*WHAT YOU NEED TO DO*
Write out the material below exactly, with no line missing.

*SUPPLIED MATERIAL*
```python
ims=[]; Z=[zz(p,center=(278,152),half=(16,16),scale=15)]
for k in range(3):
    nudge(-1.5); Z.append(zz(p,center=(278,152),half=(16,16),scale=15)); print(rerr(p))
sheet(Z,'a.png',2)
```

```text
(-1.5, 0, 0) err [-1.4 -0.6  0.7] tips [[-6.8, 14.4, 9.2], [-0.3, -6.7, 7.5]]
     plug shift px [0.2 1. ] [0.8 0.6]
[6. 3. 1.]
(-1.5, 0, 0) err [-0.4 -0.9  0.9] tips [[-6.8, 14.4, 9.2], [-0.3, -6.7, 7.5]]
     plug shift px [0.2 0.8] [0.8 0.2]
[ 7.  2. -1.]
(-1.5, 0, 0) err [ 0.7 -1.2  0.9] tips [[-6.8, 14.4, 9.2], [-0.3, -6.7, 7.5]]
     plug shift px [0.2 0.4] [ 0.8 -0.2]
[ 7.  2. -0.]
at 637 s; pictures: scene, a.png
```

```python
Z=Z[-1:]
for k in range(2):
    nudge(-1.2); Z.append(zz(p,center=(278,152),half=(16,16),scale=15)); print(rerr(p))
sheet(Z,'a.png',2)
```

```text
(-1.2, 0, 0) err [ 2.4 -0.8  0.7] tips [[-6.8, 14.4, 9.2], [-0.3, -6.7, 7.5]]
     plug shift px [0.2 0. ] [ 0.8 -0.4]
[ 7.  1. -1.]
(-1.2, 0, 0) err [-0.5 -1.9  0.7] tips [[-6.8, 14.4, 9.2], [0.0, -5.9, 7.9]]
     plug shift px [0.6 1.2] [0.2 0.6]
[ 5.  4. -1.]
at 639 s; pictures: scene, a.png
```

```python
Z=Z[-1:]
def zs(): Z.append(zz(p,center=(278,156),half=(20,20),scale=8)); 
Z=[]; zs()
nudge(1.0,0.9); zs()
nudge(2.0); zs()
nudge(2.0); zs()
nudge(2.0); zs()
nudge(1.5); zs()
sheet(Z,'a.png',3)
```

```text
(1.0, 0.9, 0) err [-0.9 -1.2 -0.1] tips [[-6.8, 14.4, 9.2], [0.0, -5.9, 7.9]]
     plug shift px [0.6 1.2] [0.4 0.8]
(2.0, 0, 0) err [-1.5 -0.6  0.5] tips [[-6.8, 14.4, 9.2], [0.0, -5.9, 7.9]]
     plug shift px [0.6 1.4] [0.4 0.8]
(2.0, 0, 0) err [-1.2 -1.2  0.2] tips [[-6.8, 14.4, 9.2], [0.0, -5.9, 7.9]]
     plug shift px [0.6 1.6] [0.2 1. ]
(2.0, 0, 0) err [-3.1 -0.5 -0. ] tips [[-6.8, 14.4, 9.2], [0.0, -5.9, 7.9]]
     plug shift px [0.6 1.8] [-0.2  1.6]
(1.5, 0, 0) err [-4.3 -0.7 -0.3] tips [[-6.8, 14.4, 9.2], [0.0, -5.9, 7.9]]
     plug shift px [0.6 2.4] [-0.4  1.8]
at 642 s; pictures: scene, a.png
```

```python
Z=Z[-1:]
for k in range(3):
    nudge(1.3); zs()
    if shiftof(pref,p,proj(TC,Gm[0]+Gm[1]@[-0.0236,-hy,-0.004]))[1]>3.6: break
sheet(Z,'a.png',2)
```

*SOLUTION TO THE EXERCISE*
```python
ims=[]; Z=[zz(p,center=(278,152),half=(16,16),scale=15)]
for k in range(3):
    nudge(-1.5); Z.append(zz(p,center=(278,152),half=(16,16),scale=15)); print(rerr(p))
sheet(Z,'a.png',2)
```

```text
(-1.5, 0, 0) err [-1.4 -0.6  0.7] tips [[-6.8, 14.4, 9.2], [-0.3, -6.7, 7.5]]
     plug shift px [0.2 1. ] [0.8 0.6]
[6. 3. 1.]
(-1.5, 0, 0) err [-0.4 -0.9  0.9] tips [[-6.8, 14.4, 9.2], [-0.3, -6.7, 7.5]]
     plug shift px [0.2 0.8] [0.8 0.2]
[ 7.  2. -1.]
(-1.5, 0, 0) err [ 0.7 -1.2  0.9] tips [[-6.8, 14.4, 9.2], [-0.3, -6.7, 7.5]]
     plug shift px [0.2 0.4] [ 0.8 -0.2]
[ 7.  2. -0.]
at 637 s; pictures: scene, a.png
```

```python
Z=Z[-1:]
for k in range(2):
    nudge(-1.2); Z.append(zz(p,center=(278,152),half=(16,16),scale=15)); print(rerr(p))
sheet(Z,'a.png',2)
```

```text
(-1.2, 0, 0) err [ 2.4 -0.8  0.7] tips [[-6.8, 14.4, 9.2], [-0.3, -6.7, 7.5]]
     plug shift px [0.2 0. ] [ 0.8 -0.4]
[ 7.  1. -1.]
(-1.2, 0, 0) err [-0.5 -1.9  0.7] tips [[-6.8, 14.4, 9.2], [0.0, -5.9, 7.9]]
     plug shift px [0.6 1.2] [0.2 0.6]
[ 5.  4. -1.]
at 639 s; pictures: scene, a.png
```

```python
Z=Z[-1:]
def zs(): Z.append(zz(p,center=(278,156),half=(20,20),scale=8)); 
Z=[]; zs()
nudge(1.0,0.9); zs()
nudge(2.0); zs()
nudge(2.0); zs()
nudge(2.0); zs()
nudge(1.5); zs()
sheet(Z,'a.png',3)
```

```text
(1.0, 0.9, 0) err [-0.9 -1.2 -0.1] tips [[-6.8, 14.4, 9.2], [0.0, -5.9, 7.9]]
     plug shift px [0.6 1.2] [0.4 0.8]
(2.0, 0, 0) err [-1.5 -0.6  0.5] tips [[-6.8, 14.4, 9.2], [0.0, -5.9, 7.9]]
     plug shift px [0.6 1.4] [0.4 0.8]
(2.0, 0, 0) err [-1.2 -1.2  0.2] tips [[-6.8, 14.4, 9.2], [0.0, -5.9, 7.9]]
     plug shift px [0.6 1.6] [0.2 1. ]
(2.0, 0, 0) err [-3.1 -0.5 -0. ] tips [[-6.8, 14.4, 9.2], [0.0, -5.9, 7.9]]
     plug shift px [0.6 1.8] [-0.2  1.6]
(1.5, 0, 0) err [-4.3 -0.7 -0.3] tips [[-6.8, 14.4, 9.2], [0.0, -5.9, 7.9]]
     plug shift px [0.6 2.4] [-0.4  1.8]
at 642 s; pictures: scene, a.png
```

```python
Z=Z[-1:]
for k in range(3):
    nudge(1.3); zs()
    if shiftof(pref,p,proj(TC,Gm[0]+Gm[1]@[-0.0236,-hy,-0.004]))[1]>3.6: break
sheet(Z,'a.png',2)
```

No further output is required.